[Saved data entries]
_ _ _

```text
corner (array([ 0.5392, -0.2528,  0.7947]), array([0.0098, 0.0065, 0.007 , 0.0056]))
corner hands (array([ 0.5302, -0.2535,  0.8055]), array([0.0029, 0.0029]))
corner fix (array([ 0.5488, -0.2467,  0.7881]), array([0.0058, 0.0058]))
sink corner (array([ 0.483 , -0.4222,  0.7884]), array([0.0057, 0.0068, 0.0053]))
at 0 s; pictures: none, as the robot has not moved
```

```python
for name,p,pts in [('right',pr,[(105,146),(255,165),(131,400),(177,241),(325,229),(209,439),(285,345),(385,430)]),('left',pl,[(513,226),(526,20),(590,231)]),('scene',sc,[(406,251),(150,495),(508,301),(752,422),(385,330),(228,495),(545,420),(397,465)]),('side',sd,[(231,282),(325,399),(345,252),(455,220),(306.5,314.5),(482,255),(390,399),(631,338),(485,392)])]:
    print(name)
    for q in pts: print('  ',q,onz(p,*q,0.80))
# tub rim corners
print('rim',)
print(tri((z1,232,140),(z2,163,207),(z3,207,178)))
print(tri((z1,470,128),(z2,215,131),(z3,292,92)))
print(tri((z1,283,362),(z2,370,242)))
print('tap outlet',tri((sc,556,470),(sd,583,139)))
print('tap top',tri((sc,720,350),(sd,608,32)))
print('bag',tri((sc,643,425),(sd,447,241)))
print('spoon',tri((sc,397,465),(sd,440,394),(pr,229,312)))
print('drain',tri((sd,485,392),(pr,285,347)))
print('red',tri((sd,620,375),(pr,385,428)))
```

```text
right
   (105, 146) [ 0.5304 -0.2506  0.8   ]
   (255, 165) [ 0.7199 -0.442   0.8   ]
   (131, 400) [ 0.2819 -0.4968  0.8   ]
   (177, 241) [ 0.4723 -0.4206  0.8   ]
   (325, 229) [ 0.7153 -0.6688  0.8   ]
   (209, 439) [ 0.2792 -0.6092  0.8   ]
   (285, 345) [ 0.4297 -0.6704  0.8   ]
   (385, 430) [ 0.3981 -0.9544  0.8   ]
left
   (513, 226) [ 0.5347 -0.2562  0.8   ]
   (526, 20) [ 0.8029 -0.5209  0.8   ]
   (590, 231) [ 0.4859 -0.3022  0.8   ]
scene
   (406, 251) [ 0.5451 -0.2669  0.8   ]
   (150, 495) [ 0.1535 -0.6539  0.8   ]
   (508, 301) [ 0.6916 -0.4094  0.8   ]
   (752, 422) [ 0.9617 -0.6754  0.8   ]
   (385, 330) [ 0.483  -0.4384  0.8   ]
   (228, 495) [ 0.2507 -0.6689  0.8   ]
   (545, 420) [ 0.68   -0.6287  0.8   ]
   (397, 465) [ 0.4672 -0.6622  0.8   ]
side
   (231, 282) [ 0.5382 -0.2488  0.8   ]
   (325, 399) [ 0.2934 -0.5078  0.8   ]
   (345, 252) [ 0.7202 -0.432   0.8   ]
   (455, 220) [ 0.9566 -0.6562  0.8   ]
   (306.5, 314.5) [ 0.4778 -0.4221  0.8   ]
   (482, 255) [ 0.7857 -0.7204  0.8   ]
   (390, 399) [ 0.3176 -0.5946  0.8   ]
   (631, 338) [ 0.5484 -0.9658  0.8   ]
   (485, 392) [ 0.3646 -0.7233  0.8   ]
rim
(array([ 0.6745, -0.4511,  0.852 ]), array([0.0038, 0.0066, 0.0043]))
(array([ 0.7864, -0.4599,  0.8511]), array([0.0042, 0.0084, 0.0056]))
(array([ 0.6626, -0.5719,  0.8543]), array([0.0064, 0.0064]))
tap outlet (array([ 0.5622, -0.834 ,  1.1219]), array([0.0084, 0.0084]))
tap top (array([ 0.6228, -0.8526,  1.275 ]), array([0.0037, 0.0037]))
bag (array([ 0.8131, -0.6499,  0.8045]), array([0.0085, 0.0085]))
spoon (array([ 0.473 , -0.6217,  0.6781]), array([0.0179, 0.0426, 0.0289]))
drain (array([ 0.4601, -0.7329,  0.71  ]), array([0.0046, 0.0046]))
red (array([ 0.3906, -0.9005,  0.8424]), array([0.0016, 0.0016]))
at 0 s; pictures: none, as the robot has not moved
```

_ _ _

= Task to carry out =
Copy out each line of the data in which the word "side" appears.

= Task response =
for name,p,pts in [('right',pr,[(105,146),(255,165),(131,400),(177,241),(325,229),(209,439),(285,345),(385,430)]),('left',pl,[(513,226),(526,20),(590,231)]),('scene',sc,[(406,251),(150,495),(508,301),(752,422),(385,330),(228,495),(545,420),(397,465)]),('side',sd,[(231,282),(325,399),(345,252),(455,220),(306.5,314.5),(482,255),(390,399),(631,338),(485,392)])]:
side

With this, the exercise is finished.